Former Providence electro pop duo Javelin are bookending the first leg of their tour with Boston shows – last month’s show at Great Scott and tonight’s show – promoting their new release “Hi Beams.” Catch them headlining WZBC’s 40th anniversary show tonight. One half of the band, Tom Van Buskirk, chatted with us about their motivations, pop music, and the album.
Hang on hang on hang on – so you guys didn’t go to Austin for SXSW? QUELLE SURPRISE. Why not?
For us it was a question of priorities– we had our album release show 3/8 which prevented us from playing the Denton, TX festival, which would have paid for our trip. Without a show that pays for SXSW bands end up getting the short end of the stick in terms of $. The festival is insane and performances are often lackluster or really stressful to pull off due to slipshod logistics. Often the best part is just seeing friends and other bands– the whole thing is a trade show, and should be structured as such. I’d prefer if bands just had panel discussions to talk about the state of the “industry.”
When you met each other in Providence, and started making music, what was your motivation? Is it different, compared to now?
Well being cousins we’ve known each other our whole lives. Our motivation back then was to make our friends dance and have a good time. Also to make our tracks really compact and watertight, and our live show able to stuff down into a suitcase to be set up in 10 minutes.
When you’re writing a full-length album, what’s the process you go through and how do you decide when it’s done?
We are still learning about this. I feel I could come up with a more studied answer after the next one. I would like to say, like a hallowed abstract painter, you just know your last brush stroke and back away… We’re both perfectionists so finishing something requires a lot of listening. At some point though you do have to back away. Going to a studio to record helped with this because there were time constraints and other ears and hands involved to keep us from nitpicking to kingdom come.
Hi Beams is the jam. What music did you guys listen to while you created it?
That’s the funny thing, we didn’t really listen to much or try to derive from specific places– I did listen to Allen Ginsberg lectures online from the Naropa Institute, and listened to Talking Heads’ “Fear of Music” while reading the Jonathan Franzen 33 1/3 book on the subject. For this one, we tried to expand the emotional and verbal content of our songs a bit. And embrace melody as much as rhythm. The Beatles’ chord structures are always in my brain, and Brian Wilson melodies seem to be in there too.
You guys seem to play alternative venues like museums more often than other bands. How did that start?
Just happened that way. Maybe because of the boomboxes we carried with us (which are now a sculptural backdrop) and the misinformation that we went to RISD (I went to Brown and George attended Skidmore) led people to believe we were “arty.” We’ll definitely take it.
So I heard you guys did some covers of pop songs on the road and then I read in an interview that you listen to a lot of pop radio when you’re driving on tour. Is that what inspired the covers, or…?
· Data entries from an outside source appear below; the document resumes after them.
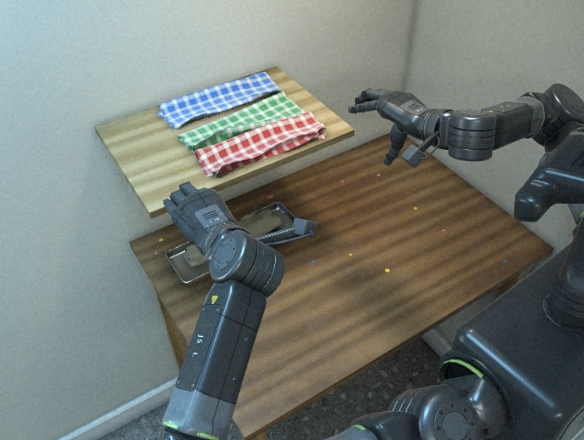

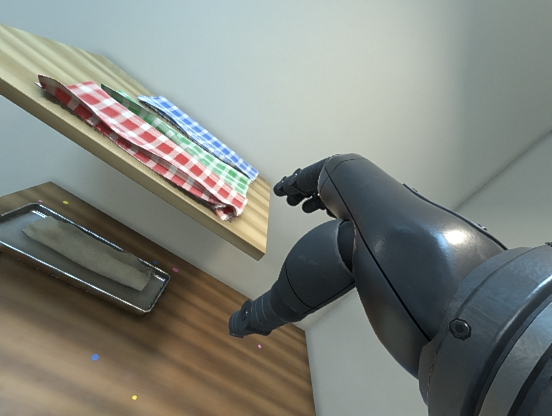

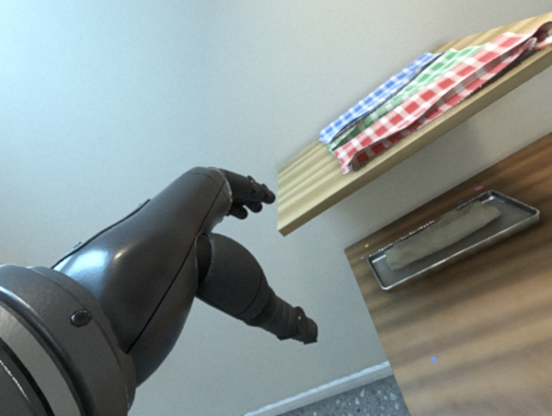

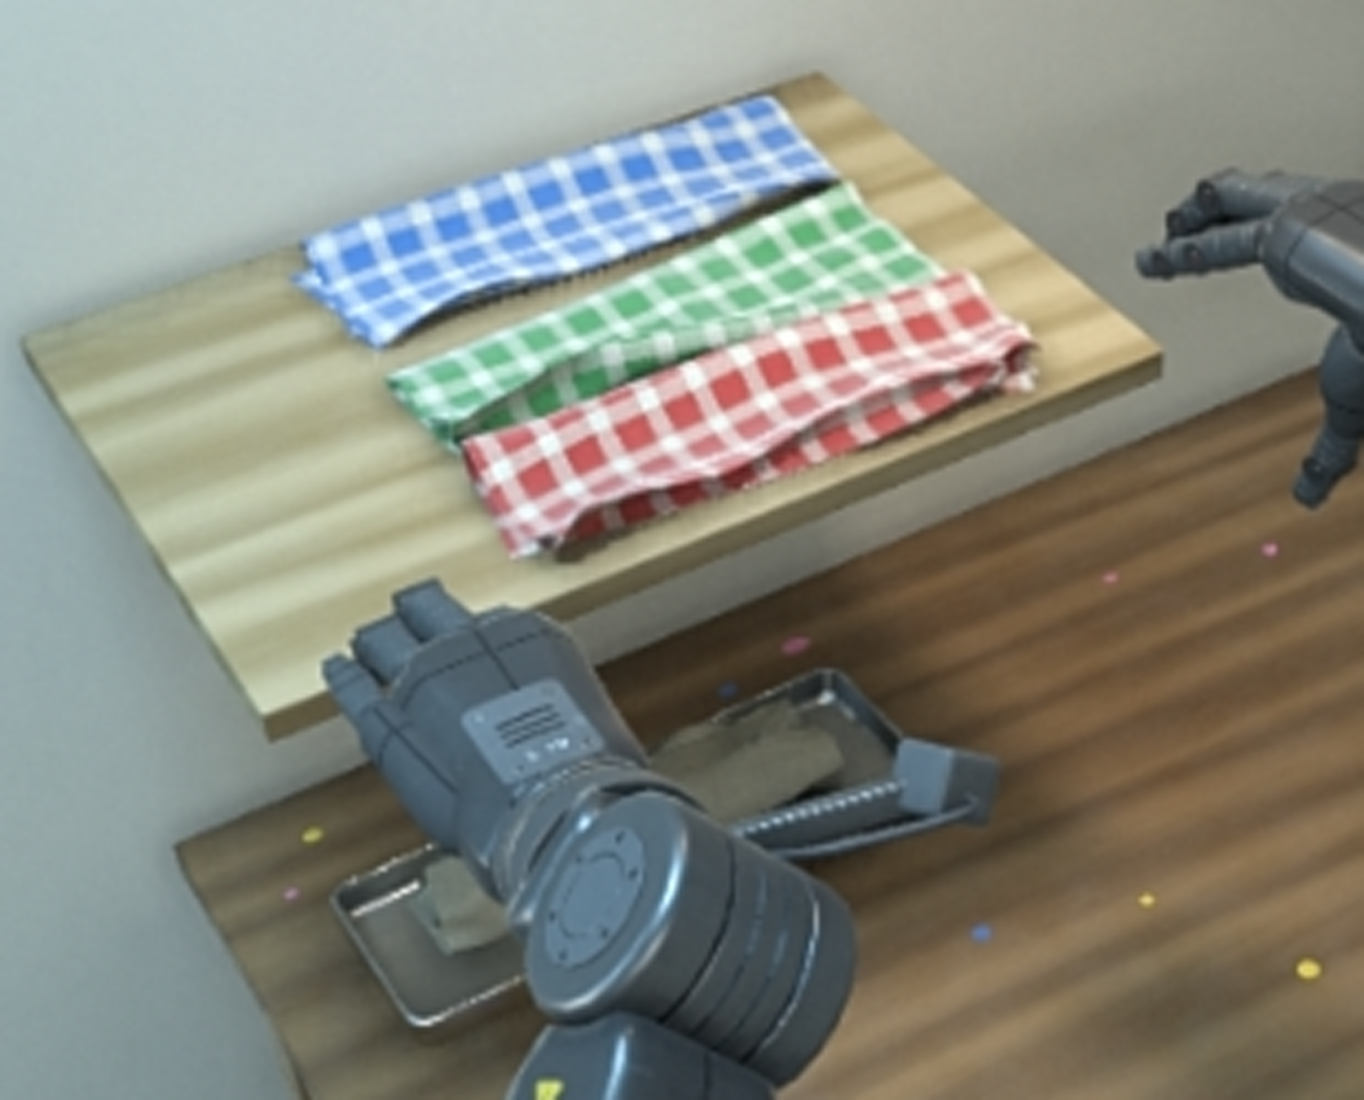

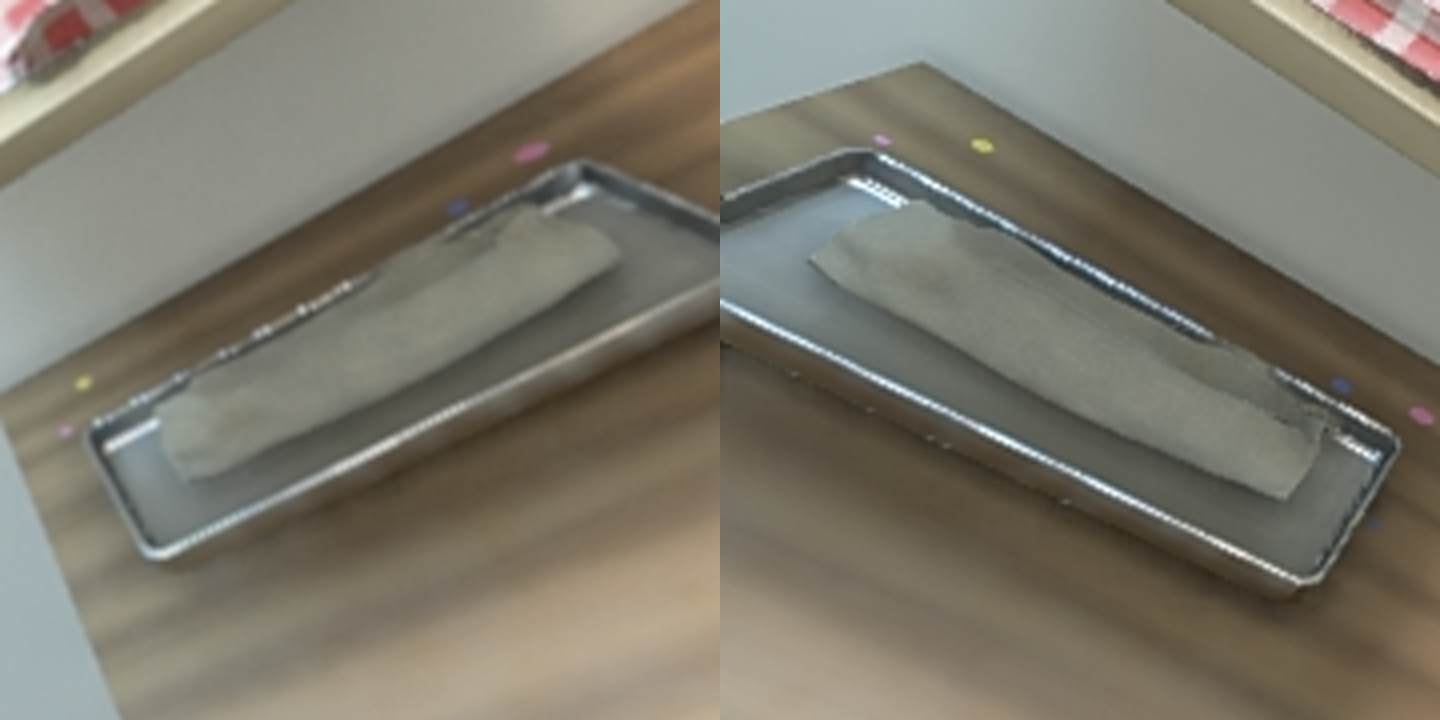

The covers came from the sampling aesthetic applied to performance. We do very few nowadays because we’re writing our own words and melodies now– but back when we had none I would appropriate really recognizable pop music that’s ingrained in all of us (we are all Pavlov’s dog) because there was nothing else to sing. I would also improvise lyrics on the spot or improvise appropriations on the spot, and that became our performance. We are trying to get more into planning as a strategy in art… While at the same time embracing our own ridiculousness and tendency toward random madness.